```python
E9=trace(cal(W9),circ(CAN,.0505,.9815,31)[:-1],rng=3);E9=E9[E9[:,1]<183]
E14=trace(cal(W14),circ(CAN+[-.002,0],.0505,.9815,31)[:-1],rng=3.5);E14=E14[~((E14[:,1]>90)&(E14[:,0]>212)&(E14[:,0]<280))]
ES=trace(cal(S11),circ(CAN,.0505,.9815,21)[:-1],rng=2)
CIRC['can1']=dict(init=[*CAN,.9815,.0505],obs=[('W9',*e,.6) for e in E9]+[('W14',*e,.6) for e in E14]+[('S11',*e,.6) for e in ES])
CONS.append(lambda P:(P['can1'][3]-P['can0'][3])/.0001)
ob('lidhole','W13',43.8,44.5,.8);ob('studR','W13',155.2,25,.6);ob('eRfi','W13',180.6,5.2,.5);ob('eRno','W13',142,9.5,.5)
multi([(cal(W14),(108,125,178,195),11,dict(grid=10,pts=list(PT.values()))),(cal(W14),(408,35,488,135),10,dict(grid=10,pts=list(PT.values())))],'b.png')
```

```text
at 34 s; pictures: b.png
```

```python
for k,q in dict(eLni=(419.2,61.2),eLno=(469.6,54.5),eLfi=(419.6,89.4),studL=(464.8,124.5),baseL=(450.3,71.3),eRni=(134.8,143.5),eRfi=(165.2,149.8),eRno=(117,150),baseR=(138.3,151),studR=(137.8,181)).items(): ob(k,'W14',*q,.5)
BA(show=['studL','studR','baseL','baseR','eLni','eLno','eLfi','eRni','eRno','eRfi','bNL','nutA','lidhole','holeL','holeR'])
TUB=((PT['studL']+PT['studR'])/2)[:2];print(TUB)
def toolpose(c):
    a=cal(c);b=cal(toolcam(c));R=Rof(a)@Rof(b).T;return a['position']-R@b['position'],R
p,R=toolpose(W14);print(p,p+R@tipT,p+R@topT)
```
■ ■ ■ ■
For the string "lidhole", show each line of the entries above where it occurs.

ob('lidhole','W13',43.8,44.5,.8);ob('studR','W13',155.2,25,.6);ob('eRfi','W13',180.6,5.2,.5);ob('eRno','W13',142,9.5,.5)
BA(show=['studL','studR','baseL','baseR','eLni','eLno','eLfi','eRni','eRno','eRfi','bNL','nutA','lidhole','holeL','holeR'])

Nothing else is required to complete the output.